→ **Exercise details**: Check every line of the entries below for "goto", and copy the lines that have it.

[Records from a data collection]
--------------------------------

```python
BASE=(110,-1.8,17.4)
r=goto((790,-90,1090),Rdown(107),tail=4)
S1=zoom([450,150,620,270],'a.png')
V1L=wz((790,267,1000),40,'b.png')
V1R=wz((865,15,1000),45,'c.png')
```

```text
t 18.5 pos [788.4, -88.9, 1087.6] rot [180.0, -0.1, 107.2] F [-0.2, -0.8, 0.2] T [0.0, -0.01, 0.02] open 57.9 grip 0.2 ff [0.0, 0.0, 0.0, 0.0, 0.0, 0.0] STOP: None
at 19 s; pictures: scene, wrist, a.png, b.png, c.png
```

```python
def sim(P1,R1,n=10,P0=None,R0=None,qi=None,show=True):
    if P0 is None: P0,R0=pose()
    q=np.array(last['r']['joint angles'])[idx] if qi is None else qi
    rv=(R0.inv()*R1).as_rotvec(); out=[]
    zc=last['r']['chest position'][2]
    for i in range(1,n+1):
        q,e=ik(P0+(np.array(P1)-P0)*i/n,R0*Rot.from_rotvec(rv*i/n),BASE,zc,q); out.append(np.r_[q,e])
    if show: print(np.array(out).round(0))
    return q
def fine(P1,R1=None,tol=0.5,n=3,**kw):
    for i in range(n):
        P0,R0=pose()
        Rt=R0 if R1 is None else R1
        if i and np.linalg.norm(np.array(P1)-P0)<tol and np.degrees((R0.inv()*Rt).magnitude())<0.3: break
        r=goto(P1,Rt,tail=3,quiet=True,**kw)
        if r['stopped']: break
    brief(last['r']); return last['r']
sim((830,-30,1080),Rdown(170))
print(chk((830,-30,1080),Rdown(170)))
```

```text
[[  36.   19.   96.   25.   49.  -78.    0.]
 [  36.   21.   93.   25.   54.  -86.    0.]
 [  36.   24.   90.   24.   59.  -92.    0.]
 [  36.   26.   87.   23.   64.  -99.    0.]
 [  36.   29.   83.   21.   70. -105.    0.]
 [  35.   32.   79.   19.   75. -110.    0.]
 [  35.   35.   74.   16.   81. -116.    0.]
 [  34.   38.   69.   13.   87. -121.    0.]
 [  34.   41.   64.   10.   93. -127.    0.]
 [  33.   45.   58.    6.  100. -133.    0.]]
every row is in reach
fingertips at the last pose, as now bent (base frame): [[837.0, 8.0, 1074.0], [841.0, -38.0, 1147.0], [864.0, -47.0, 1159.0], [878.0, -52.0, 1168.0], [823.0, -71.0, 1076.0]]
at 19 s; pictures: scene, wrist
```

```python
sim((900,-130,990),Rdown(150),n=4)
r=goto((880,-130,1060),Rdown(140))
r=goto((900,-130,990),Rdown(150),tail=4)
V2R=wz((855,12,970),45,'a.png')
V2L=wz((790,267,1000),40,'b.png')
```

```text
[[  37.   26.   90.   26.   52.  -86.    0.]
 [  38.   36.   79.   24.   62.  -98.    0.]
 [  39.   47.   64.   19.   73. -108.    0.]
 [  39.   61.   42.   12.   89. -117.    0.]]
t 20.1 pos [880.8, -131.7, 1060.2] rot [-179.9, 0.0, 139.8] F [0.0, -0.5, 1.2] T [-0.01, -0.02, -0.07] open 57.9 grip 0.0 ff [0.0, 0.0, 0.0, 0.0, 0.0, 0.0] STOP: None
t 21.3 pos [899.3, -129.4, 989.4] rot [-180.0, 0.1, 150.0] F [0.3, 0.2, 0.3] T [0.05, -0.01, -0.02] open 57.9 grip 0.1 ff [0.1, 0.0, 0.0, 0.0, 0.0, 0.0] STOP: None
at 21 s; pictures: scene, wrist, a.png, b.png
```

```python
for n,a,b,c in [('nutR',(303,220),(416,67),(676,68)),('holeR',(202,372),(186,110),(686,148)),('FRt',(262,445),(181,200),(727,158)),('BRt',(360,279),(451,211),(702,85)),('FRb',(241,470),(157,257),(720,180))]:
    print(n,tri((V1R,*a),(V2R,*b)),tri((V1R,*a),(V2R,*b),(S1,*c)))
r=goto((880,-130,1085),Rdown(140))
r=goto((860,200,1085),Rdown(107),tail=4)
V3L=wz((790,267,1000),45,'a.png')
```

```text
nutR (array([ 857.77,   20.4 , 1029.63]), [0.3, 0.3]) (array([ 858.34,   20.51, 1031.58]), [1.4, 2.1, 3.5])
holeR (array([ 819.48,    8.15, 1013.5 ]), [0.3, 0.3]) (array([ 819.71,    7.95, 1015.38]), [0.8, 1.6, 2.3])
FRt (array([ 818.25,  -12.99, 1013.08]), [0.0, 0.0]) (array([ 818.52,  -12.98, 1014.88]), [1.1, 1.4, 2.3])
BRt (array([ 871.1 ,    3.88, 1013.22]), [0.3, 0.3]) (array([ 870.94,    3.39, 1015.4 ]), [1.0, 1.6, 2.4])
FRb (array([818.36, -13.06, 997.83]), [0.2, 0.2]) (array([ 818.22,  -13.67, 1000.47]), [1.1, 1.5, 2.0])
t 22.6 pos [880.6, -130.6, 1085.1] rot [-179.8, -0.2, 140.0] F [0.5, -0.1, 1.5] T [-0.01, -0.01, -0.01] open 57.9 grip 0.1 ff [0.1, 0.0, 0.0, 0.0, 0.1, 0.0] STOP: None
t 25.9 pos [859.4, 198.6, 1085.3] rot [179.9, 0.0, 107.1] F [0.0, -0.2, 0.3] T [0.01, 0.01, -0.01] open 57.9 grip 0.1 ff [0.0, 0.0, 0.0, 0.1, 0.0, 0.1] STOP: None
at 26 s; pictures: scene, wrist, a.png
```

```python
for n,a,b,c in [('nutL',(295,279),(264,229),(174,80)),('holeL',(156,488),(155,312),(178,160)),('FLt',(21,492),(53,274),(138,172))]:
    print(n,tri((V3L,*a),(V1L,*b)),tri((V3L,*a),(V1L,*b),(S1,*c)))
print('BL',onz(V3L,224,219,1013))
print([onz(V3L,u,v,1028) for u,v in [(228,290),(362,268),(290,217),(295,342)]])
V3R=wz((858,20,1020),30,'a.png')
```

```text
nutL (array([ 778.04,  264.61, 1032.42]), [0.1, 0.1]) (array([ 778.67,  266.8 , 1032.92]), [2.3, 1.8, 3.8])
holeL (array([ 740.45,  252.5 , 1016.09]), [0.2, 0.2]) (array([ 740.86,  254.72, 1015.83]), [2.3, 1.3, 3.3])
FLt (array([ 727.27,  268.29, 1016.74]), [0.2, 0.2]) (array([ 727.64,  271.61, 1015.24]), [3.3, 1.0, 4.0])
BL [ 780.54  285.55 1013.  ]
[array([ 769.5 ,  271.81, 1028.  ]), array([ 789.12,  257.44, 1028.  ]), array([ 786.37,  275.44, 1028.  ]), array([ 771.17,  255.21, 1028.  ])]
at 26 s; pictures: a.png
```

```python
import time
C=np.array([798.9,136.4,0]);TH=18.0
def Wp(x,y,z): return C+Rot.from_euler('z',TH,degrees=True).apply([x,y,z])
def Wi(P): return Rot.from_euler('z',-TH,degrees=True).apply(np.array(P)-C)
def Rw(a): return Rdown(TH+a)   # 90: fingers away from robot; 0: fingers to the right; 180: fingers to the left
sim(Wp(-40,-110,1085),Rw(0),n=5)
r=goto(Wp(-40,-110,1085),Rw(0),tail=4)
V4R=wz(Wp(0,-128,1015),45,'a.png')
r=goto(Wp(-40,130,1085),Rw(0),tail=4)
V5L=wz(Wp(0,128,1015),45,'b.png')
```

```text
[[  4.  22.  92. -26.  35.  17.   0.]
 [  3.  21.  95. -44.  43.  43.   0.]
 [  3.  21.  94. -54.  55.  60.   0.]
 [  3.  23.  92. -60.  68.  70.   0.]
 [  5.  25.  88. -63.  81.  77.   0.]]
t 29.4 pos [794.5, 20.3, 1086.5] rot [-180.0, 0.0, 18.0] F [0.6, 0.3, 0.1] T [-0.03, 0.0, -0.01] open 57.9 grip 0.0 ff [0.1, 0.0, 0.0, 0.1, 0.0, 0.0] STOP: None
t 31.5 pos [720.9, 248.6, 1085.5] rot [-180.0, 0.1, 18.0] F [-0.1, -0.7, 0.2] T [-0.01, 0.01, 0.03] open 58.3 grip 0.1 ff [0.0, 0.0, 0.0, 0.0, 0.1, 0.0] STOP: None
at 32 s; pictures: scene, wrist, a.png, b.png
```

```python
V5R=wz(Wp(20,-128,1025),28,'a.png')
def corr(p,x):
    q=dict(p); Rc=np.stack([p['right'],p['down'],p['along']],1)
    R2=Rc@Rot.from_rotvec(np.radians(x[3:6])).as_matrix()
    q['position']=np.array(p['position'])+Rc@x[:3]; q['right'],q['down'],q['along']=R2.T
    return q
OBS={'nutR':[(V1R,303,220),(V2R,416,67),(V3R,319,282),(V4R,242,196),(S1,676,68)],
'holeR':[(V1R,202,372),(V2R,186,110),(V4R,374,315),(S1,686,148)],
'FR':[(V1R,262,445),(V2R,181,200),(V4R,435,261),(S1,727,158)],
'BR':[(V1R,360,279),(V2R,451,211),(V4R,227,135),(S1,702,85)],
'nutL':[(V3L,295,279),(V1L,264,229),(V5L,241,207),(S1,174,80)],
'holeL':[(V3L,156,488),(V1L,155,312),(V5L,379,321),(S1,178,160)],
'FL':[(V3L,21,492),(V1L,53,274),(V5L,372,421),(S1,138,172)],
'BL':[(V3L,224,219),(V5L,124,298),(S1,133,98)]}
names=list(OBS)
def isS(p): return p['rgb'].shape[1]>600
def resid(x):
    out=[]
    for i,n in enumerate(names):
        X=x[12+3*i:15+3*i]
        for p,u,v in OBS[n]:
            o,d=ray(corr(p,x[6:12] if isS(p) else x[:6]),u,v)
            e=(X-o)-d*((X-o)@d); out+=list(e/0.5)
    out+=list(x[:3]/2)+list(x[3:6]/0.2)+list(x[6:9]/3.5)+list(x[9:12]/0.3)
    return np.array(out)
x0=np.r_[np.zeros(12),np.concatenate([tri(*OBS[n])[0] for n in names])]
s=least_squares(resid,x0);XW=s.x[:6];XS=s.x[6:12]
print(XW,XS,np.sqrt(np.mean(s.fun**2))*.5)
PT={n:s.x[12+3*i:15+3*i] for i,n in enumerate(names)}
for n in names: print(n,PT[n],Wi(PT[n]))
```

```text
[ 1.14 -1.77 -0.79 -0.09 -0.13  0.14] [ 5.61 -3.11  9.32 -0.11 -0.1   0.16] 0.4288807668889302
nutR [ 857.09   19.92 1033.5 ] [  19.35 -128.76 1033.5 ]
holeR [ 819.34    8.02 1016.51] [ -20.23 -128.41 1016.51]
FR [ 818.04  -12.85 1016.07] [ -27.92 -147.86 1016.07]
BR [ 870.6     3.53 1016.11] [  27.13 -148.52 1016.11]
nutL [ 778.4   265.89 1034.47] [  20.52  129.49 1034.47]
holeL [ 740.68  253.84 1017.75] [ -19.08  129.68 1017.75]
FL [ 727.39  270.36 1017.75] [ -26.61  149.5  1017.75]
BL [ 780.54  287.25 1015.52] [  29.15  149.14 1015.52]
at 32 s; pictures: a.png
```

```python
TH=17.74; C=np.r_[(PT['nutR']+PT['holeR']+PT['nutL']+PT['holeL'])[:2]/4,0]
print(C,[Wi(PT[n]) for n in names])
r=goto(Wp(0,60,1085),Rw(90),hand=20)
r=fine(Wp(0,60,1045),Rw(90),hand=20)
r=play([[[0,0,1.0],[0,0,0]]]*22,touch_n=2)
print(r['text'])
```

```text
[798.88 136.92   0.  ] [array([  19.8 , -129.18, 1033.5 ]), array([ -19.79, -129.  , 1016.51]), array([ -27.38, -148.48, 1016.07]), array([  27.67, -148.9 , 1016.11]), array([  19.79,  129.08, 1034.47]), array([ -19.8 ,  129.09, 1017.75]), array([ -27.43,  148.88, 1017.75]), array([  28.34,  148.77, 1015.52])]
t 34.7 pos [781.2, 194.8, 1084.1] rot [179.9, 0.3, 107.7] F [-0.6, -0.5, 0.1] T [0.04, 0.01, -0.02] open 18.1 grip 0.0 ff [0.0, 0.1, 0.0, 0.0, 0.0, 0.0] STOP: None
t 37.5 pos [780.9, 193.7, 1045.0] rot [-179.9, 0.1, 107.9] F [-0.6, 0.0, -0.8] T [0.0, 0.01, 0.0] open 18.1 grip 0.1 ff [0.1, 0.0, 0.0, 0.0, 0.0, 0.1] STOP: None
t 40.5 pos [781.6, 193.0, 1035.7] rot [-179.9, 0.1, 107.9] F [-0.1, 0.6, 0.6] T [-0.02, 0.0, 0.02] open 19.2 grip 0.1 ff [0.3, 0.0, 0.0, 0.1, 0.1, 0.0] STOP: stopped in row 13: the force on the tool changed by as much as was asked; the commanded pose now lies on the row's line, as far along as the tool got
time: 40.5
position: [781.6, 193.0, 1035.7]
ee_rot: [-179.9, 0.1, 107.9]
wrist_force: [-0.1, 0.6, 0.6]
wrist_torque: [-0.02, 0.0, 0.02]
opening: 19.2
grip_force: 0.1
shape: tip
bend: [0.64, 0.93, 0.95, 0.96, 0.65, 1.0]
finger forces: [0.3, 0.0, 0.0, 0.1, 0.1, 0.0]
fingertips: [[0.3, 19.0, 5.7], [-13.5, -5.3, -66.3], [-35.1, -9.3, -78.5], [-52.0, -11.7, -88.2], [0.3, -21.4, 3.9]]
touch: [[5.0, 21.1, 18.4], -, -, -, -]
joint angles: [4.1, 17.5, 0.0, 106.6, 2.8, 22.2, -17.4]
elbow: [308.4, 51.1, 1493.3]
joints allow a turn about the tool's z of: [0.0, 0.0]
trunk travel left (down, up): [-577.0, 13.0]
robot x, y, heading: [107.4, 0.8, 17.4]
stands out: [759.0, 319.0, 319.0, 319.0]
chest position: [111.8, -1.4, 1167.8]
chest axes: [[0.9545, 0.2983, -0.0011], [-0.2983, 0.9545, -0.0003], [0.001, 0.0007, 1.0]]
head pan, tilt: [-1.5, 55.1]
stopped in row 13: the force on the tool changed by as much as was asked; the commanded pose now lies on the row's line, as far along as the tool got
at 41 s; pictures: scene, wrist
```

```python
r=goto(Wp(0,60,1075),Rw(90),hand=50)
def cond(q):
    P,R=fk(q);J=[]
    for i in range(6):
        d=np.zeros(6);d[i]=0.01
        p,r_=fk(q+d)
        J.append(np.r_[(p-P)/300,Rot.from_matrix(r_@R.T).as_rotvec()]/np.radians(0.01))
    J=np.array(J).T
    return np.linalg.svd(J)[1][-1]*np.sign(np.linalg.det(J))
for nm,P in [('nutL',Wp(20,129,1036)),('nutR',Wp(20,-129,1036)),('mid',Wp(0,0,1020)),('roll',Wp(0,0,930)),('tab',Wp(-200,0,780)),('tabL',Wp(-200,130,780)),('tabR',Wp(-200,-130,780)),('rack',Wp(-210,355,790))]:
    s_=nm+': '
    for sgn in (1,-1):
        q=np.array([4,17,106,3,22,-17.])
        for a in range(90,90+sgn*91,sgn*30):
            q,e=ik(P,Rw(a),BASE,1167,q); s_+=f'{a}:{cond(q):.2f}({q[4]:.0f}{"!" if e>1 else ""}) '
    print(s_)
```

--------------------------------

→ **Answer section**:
r=goto((790,-90,1090),Rdown(107),tail=4)
        r=goto(P1,Rt,tail=3,quiet=True,**kw)
r=goto((880,-130,1060),Rdown(140))
r=goto((900,-130,990),Rdown(150),tail=4)
r=goto((880,-130,1085),Rdown(140))
r=goto((860,200,1085),Rdown(107),tail=4)
r=goto(Wp(-40,-110,1085),Rw(0),tail=4)
r=goto(Wp(-40,130,1085),Rw(0),tail=4)
r=goto(Wp(0,60,1085),Rw(90),hand=20)
r=goto(Wp(0,60,1075),Rw(90),hand=50)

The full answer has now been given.